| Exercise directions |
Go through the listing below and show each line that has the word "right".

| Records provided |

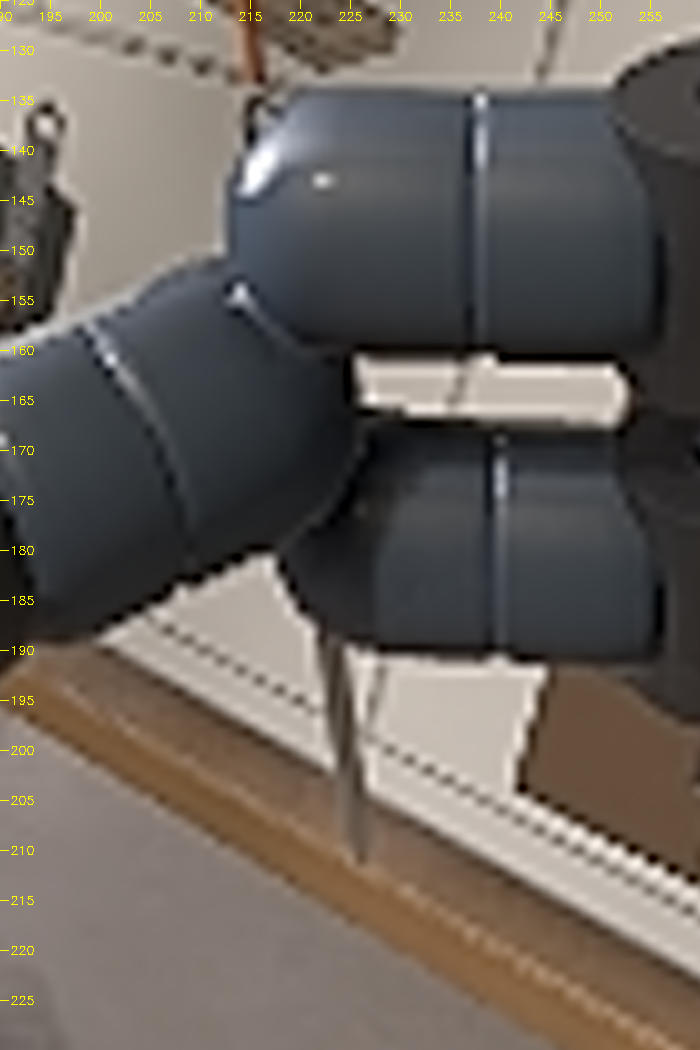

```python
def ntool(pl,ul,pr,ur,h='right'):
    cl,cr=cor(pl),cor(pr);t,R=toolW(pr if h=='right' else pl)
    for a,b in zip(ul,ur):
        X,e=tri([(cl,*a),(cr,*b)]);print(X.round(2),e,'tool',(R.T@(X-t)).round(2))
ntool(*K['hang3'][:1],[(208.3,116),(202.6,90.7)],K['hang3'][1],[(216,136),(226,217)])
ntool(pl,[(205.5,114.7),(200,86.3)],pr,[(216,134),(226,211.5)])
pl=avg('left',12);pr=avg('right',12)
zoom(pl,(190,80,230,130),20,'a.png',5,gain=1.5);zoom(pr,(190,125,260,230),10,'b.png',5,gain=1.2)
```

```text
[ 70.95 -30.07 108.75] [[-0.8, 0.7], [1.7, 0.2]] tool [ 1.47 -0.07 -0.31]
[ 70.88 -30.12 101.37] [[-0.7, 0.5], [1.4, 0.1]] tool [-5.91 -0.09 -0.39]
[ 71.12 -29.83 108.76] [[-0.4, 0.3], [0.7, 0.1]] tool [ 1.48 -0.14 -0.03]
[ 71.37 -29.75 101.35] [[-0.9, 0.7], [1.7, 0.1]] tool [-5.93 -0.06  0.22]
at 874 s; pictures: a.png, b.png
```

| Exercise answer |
def ntool(pl,ul,pr,ur,h='right'):
    cl,cr=cor(pl),cor(pr);t,R=toolW(pr if h=='right' else pl)
pl=avg('left',12);pr=avg('right',12)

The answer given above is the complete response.